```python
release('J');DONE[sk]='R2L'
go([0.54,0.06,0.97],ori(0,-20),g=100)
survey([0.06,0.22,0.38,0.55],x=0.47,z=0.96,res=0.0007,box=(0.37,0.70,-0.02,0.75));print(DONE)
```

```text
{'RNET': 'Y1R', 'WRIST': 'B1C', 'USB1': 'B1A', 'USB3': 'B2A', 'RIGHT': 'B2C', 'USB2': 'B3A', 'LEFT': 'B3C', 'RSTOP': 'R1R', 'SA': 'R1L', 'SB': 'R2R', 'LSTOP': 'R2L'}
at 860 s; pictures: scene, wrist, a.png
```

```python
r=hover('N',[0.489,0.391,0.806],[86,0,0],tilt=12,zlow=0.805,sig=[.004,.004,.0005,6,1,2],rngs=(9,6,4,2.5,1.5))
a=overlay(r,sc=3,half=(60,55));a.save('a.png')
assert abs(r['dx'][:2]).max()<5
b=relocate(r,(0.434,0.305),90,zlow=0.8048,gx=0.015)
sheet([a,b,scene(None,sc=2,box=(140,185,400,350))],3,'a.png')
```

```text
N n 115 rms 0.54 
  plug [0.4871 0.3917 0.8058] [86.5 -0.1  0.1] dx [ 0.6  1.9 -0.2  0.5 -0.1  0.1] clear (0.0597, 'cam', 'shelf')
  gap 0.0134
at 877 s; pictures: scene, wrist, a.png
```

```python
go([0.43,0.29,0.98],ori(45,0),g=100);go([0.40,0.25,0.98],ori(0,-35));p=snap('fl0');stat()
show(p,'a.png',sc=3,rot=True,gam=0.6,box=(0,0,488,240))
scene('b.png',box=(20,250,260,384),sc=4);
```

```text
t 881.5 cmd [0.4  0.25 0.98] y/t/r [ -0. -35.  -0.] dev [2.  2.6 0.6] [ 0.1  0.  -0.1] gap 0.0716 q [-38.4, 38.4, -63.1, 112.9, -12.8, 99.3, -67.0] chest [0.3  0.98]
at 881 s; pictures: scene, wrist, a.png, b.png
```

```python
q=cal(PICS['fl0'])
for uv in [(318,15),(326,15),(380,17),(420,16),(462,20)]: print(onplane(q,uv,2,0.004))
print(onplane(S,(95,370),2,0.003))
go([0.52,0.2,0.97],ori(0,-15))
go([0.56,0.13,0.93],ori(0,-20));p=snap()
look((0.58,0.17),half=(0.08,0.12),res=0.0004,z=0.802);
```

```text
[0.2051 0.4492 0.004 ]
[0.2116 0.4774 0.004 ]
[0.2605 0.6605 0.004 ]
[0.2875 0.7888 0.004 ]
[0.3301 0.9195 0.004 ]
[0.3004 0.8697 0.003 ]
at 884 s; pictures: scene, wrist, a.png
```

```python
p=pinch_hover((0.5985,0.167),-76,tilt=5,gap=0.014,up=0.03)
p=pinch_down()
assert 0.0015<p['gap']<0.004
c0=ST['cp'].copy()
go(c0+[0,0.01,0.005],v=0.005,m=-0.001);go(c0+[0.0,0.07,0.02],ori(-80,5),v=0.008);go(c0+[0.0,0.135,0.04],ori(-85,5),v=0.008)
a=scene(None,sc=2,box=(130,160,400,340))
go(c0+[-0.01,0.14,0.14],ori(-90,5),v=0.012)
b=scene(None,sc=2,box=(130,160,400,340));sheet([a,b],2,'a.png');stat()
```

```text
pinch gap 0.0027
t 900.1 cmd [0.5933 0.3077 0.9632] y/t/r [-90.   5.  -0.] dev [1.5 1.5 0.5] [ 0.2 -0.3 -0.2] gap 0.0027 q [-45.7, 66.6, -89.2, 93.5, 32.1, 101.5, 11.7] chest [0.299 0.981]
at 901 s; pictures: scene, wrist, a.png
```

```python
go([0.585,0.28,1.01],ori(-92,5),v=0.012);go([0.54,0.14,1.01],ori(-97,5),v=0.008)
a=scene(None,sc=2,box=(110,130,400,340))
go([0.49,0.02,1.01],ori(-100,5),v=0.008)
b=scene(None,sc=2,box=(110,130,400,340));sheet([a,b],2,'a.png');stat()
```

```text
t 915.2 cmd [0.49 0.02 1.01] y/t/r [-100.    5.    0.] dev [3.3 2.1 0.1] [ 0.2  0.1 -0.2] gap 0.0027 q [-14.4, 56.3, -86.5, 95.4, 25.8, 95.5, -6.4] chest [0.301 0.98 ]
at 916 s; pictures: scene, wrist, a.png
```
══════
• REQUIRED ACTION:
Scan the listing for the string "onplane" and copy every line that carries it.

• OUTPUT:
for uv in [(318,15),(326,15),(380,17),(420,16),(462,20)]: print(onplane(q,uv,2,0.004))
print(onplane(S,(95,370),2,0.003))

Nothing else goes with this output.